Herman Melville à esquerda (óleo de autor que desconheço)
Venho
lembrar um livrinho precioso que fala do mal de viver, da solidão e do sem
sentido da vida. Trata-se de “Bartleby”, escrito por Herman Melville (1), em 1853, e
publicado, mais tarde, com outros contos em The Piazza
Tales.
Melville
era um grande escritor do qual se recorda sobretudo “Moby Dick”, a Baleia
Branca, mas Herman Melville escreveu muito mais do que isso – se bem que “isso”
já fosse suficiente para mostrar que era um grande escritor.
Ninguém que tenha
lido o livro esquecerá comandante Ahab e a caça à baleia Moby Dick. Como se se tratasse da luta eterna e até à morte, do Bem
contra o Mal, tema que aparece recorrente na obra de Melville. E lembro a bela novela "Billy Budd, o Marinheiro".
Voltemos,
porém, à história que aqui me trouxe. “Bartleby” é uma história estranha, cujo
personagem principal, um anónimo escrivão de um escritório de advogados, é uma
figura invulgar: praticamente não fala, quase não come e quase não faz nada. De
facto, quando solicitado a fazer uma tarefa - que não seja o simples trabalho
de copista para que tinha sido contratado - limita-se a responder: “Prefiro não fazer”.
A
frase “I would prefer not to” passa a
ser a sua resposta a qualquer pedido, ou ordem, do advogado – o narrador da
novela - para quem trabalha.
Vive
na negativa, fechado num mundo seu que não existe para os outros, recluso – ou
excluso?-. senta-se todas as manhãs, à secretária virada para a janela de onde
se avista apenas um muro e copia, copia até o escritório fechar.
Para
onde vai?
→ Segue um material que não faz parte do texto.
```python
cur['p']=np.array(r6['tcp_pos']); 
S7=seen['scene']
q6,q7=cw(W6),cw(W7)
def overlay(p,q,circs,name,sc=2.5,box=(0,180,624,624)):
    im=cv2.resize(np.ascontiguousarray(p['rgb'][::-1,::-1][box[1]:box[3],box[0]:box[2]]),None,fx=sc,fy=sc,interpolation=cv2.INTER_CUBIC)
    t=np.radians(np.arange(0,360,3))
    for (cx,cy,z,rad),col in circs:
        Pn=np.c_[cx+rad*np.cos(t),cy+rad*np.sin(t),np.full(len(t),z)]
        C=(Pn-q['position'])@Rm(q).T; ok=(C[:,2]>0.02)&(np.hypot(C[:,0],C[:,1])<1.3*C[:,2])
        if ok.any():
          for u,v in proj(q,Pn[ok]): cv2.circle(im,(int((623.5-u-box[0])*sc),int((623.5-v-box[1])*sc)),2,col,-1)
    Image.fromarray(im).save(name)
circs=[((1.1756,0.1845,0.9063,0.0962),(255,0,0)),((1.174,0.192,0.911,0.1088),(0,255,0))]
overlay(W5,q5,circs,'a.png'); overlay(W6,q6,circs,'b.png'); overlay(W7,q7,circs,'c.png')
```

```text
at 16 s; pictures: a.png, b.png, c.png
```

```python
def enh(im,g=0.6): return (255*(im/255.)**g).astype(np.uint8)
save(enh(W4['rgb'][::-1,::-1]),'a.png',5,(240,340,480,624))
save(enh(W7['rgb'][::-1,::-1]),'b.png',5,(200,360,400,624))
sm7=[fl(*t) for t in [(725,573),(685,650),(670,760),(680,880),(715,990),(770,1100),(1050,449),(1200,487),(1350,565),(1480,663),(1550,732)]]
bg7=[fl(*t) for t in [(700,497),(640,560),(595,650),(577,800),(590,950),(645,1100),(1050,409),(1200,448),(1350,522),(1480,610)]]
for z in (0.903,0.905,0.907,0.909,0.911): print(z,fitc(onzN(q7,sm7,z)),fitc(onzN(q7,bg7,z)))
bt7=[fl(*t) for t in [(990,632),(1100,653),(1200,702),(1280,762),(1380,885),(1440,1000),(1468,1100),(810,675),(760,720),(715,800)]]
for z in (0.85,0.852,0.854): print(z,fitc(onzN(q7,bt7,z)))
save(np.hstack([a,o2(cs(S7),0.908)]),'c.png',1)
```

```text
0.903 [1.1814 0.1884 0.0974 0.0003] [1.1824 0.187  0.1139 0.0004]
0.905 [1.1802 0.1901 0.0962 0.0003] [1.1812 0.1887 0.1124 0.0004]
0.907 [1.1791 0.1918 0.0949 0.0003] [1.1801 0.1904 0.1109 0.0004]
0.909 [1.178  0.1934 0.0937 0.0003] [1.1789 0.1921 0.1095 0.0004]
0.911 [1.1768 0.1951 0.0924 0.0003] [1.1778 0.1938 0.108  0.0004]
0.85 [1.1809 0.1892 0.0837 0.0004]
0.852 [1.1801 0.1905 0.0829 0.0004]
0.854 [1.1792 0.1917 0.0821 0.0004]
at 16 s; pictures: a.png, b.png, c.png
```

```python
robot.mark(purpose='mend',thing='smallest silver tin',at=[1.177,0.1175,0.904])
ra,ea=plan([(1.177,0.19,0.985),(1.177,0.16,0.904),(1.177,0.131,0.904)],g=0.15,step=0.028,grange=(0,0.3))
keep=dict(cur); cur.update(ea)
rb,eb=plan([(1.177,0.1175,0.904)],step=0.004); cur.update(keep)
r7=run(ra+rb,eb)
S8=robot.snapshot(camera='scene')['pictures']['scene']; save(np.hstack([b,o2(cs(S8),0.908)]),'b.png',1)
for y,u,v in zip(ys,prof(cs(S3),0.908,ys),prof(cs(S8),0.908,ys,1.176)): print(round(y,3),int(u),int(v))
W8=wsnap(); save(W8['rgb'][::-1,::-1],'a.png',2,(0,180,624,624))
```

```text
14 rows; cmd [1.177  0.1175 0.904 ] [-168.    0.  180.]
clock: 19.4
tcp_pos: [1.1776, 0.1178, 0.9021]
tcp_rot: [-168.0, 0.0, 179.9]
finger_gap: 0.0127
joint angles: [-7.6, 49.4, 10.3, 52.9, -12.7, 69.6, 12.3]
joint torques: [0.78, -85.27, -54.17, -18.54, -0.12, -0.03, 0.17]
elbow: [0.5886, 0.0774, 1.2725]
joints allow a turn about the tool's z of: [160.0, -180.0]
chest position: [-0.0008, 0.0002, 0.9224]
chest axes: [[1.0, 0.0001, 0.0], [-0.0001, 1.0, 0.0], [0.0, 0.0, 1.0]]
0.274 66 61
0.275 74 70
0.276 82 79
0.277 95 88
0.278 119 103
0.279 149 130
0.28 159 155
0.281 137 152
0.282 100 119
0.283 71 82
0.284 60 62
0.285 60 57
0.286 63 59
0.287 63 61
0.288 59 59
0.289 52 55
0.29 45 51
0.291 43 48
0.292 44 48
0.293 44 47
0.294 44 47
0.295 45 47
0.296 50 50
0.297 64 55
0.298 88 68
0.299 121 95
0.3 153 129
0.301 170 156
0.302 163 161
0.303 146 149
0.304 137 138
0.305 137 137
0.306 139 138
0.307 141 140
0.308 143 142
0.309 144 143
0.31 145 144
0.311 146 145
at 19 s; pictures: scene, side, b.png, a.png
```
Onde vive? Ninguém sabe. Sairá do escritório para comer ou beber uma
cerveja no intervalo do almoço? Nunca sai e ninguém o vê comer.
Num
fim de semana, o patrão ao passar pelo escritório descobre que, afinal, Bartleby dorme ali. A
sua vida de solidão emociona o chefe de Bartleby. Sente pena por um lado mas
irrita-o ao mesmo tempo saber que Bartleby abusara da sua confiança.
Wall Street, hoje
O
centro da Wall Street, de noite e aos
domingos, é vazio e a cidade é desoladora – “como uma cidade fantasma”. Por isso o narrador escreve que esta “era a história do homem mais estranho que
conhecera”.
Estranho,
sim, pela sensibilidade excessiva, pelo isolamento voluntário, pelo silencio.
Mais
tarde, soube-se que o jovem Bartleby trabalhara antes nos Correios, no Dead Letter Office, a secção das “cartas
perdidas” - aquelas que nunca chegavam ao destino e eram destruídas. Talvez viesse
daí a sua enorme melancolia - causada pela consciência da efemeridade de tudo.
A
acção passa-se em 1853. No entanto, podia passar-se no mundo moderno, neste
nosso tempo de solidão e de indiferença.
Bartleby
é considerado a figura do absurdo “avant la lettre”, antes do “absurdo” de Franz
Kafka (1883-1924) ou de Albert Camus
(1913-1960, Prémio Nobel em 1957), e
do próprio existencialismo em que se
inspiram. (2)
Lembra
personagens “absurdas” de Gogol de “O Nariz”, ou de Fedor Dostoievsky d’ “O
Duplo” ou de “Os Possessos”.
Bartleby simboliza o homem perdido num mundo
de que não se sente parte integrante, no qual não se insere. Sozinho, para ele
a sociedade e o mundo são absurdos - não o entendem e não têm para ele, também,
qualquer sentido.
“Qual o sentido da vida se a morte é o fim do
Homem?”, perguntou o grande Tolstoi.
Bartleby
está vivo, como se estivesse morto, com pessoas à volta que nem vê, nem o vêem,
na cidade que o rodeia, enorme e fria.
O
narrador termina a história murmurando: “Oh!
Bartleby! Oh Humanidade!”
A
novela “Bartleby” apareceu publicada, anonimamente, na revista americana Putnam’s Magazine, dividida em duas
partes.
A primeira parte surge em Novembro de 1853 e a segunda em Dezembro do
mesmo ano. Em 1856, como escrevi acima, a novelinha é de novo publicada
com outras histórias de Melville no livro intitulado The Piazza Tales.
Procurem
o livro, Bartleby. E poderão seguir o desenrolar desta novela imprevisível, cheia de humor e ternura.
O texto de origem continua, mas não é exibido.